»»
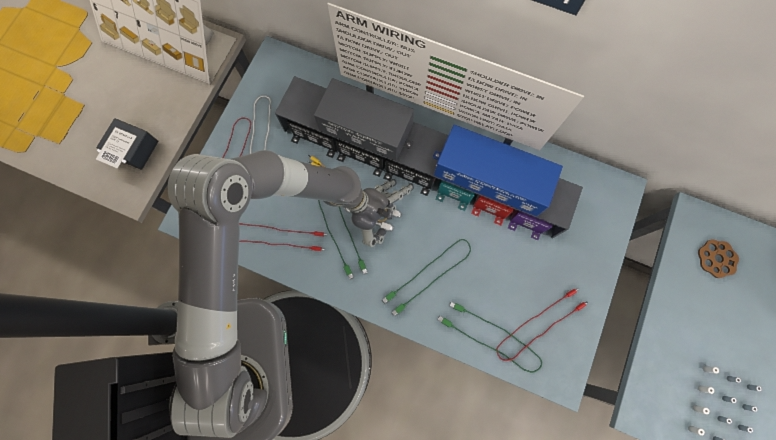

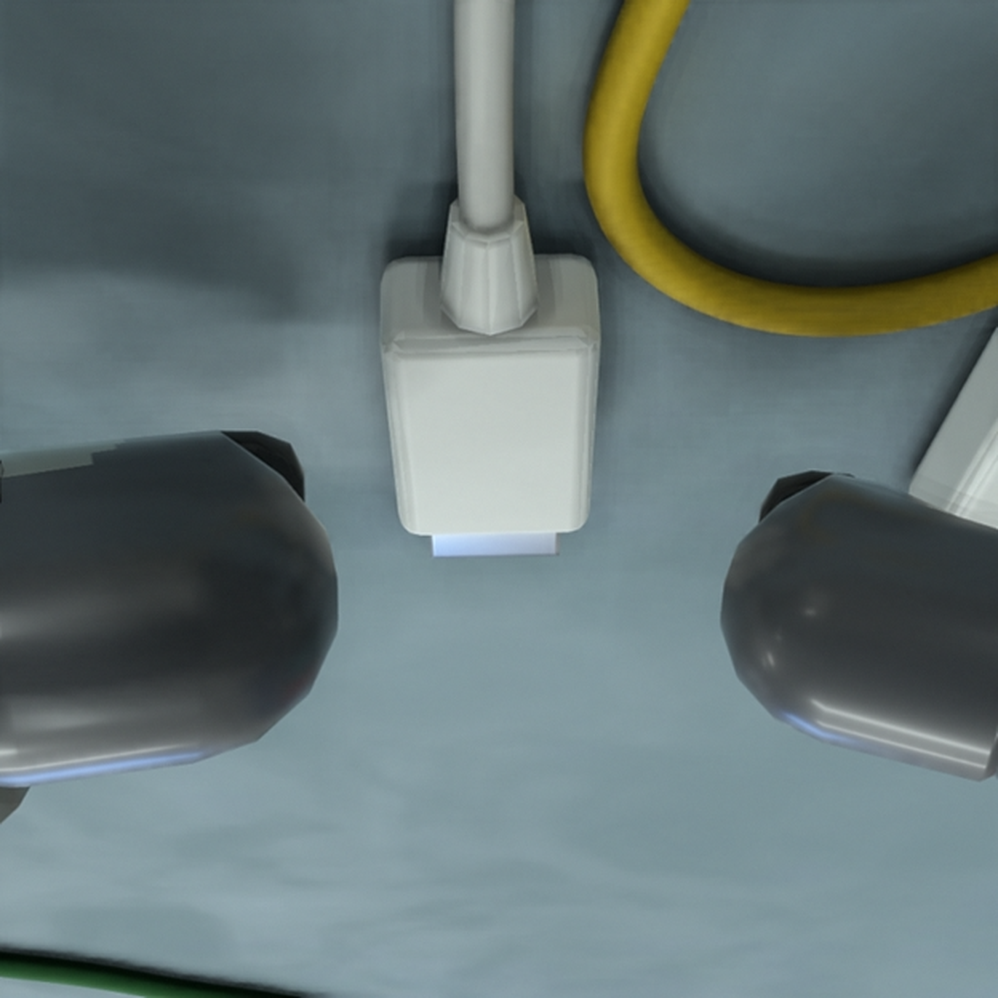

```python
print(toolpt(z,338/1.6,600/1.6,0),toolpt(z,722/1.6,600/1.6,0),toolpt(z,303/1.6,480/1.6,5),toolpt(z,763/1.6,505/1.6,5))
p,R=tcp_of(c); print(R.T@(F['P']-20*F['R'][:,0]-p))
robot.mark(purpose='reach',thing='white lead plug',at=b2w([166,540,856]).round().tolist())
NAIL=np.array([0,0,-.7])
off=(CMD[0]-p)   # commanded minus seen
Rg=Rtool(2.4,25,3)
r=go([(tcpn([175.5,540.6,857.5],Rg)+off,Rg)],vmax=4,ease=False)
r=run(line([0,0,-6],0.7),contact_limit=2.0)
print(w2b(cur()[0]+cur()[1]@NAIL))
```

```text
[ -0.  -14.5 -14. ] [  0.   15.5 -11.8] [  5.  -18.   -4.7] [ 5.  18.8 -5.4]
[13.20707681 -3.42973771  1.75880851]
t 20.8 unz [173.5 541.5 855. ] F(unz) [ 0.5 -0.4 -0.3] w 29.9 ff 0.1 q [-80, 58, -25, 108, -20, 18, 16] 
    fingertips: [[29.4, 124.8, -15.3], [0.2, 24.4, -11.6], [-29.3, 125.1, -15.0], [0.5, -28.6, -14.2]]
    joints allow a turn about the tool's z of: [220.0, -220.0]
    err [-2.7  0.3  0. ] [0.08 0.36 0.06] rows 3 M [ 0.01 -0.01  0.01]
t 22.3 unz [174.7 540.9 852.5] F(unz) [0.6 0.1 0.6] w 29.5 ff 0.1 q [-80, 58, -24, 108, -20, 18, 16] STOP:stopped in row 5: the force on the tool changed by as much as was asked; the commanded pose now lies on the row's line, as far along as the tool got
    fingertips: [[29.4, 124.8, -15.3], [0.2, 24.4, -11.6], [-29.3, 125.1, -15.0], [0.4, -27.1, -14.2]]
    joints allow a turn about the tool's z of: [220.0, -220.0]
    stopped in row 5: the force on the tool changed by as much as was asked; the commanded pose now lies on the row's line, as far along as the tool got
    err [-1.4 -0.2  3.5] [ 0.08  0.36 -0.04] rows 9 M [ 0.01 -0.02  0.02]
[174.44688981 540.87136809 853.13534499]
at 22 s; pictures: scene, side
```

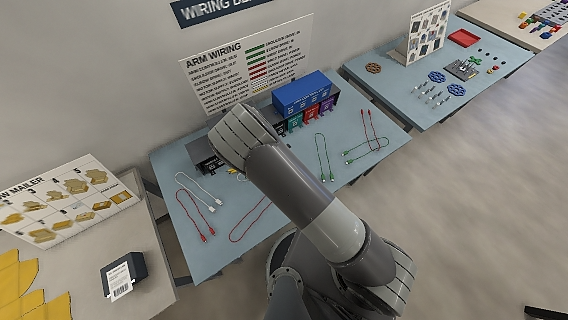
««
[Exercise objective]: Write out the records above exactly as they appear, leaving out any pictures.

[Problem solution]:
```python
print(toolpt(z,338/1.6,600/1.6,0),toolpt(z,722/1.6,600/1.6,0),toolpt(z,303/1.6,480/1.6,5),toolpt(z,763/1.6,505/1.6,5))
p,R=tcp_of(c); print(R.T@(F['P']-20*F['R'][:,0]-p))
robot.mark(purpose='reach',thing='white lead plug',at=b2w([166,540,856]).round().tolist())
NAIL=np.array([0,0,-.7])
off=(CMD[0]-p)   # commanded minus seen
Rg=Rtool(2.4,25,3)
r=go([(tcpn([175.5,540.6,857.5],Rg)+off,Rg)],vmax=4,ease=False)
r=run(line([0,0,-6],0.7),contact_limit=2.0)
print(w2b(cur()[0]+cur()[1]@NAIL))
```

```text
[ -0.  -14.5 -14. ] [  0.   15.5 -11.8] [  5.  -18.   -4.7] [ 5.  18.8 -5.4]
[13.20707681 -3.42973771  1.75880851]
t 20.8 unz [173.5 541.5 855. ] F(unz) [ 0.5 -0.4 -0.3] w 29.9 ff 0.1 q [-80, 58, -25, 108, -20, 18, 16] 
    fingertips: [[29.4, 124.8, -15.3], [0.2, 24.4, -11.6], [-29.3, 125.1, -15.0], [0.5, -28.6, -14.2]]
    joints allow a turn about the tool's z of: [220.0, -220.0]
    err [-2.7  0.3  0. ] [0.08 0.36 0.06] rows 3 M [ 0.01 -0.01  0.01]
t 22.3 unz [174.7 540.9 852.5] F(unz) [0.6 0.1 0.6] w 29.5 ff 0.1 q [-80, 58, -24, 108, -20, 18, 16] STOP:stopped in row 5: the force on the tool changed by as much as was asked; the commanded pose now lies on the row's line, as far along as the tool got
    fingertips: [[29.4, 124.8, -15.3], [0.2, 24.4, -11.6], [-29.3, 125.1, -15.0], [0.4, -27.1, -14.2]]
    joints allow a turn about the tool's z of: [220.0, -220.0]
    stopped in row 5: the force on the tool changed by as much as was asked; the commanded pose now lies on the row's line, as far along as the tool got
    err [-1.4 -0.2  3.5] [ 0.08  0.36 -0.04] rows 9 M [ 0.01 -0.02  0.02]
[174.44688981 540.87136809 853.13534499]
at 22 s; pictures: scene, side
```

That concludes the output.